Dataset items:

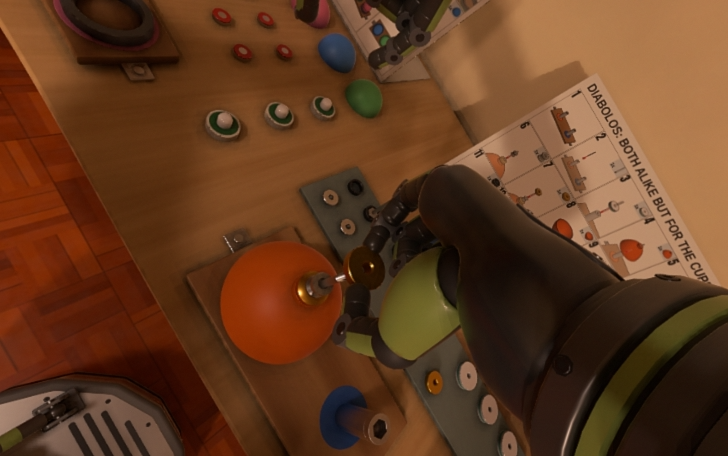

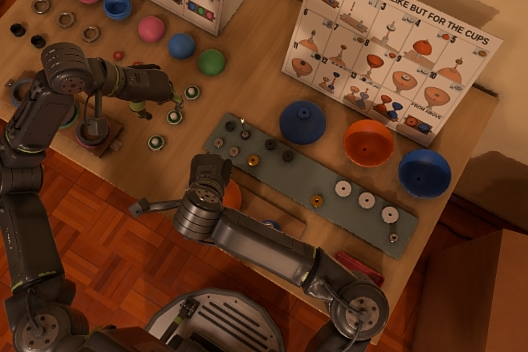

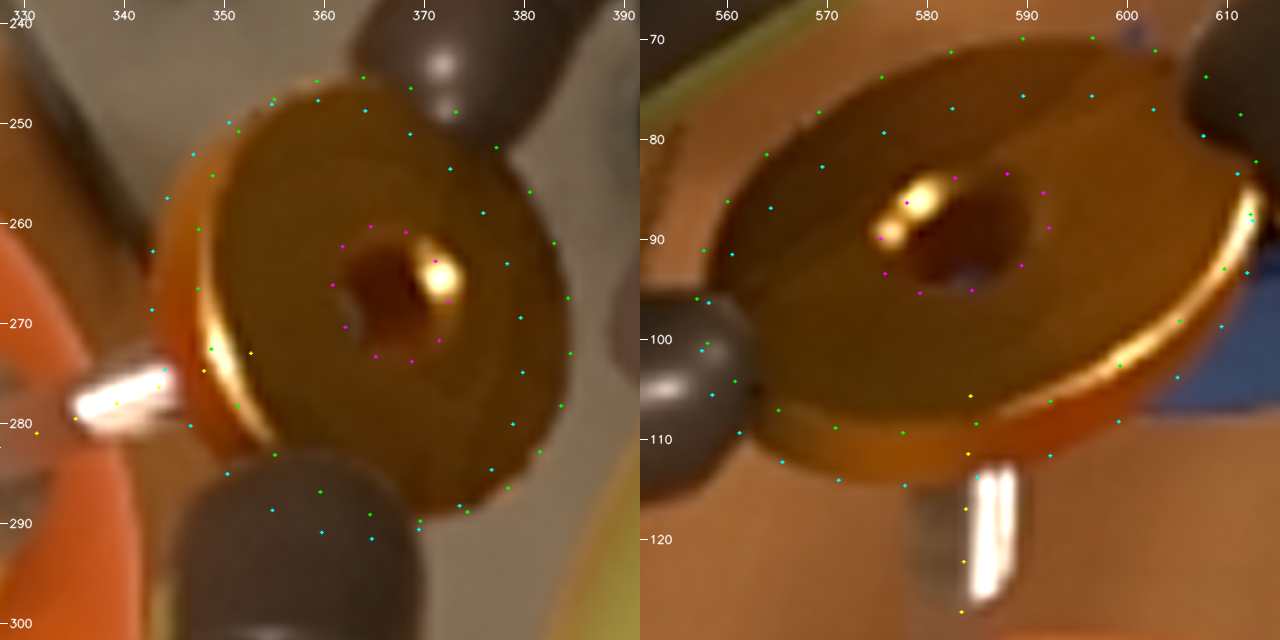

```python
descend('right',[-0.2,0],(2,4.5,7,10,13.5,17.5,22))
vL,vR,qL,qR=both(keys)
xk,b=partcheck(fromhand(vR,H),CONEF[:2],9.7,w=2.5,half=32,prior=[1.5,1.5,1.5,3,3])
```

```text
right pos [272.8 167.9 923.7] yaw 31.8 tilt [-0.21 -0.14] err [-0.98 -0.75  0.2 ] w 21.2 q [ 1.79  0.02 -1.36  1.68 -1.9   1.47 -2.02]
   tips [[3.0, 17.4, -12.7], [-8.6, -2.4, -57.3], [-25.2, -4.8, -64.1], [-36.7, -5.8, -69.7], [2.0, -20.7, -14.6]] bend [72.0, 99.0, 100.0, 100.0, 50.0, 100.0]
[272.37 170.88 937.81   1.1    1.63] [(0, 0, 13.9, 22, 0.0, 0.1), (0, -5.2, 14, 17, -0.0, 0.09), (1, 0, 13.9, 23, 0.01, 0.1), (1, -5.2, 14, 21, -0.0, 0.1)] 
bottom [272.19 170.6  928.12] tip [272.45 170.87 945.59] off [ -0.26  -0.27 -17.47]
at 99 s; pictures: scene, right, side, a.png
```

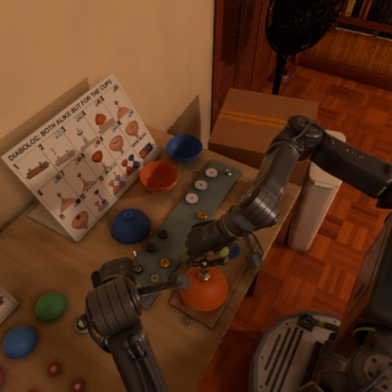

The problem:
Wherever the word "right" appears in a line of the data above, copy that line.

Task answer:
descend('right',[-0.2,0],(2,4.5,7,10,13.5,17.5,22))
right pos [272.8 167.9 923.7] yaw 31.8 tilt [-0.21 -0.14] err [-0.98 -0.75  0.2 ] w 21.2 q [ 1.79  0.02 -1.36  1.68 -1.9   1.47 -2.02]
at 99 s; pictures: scene, right, side, a.png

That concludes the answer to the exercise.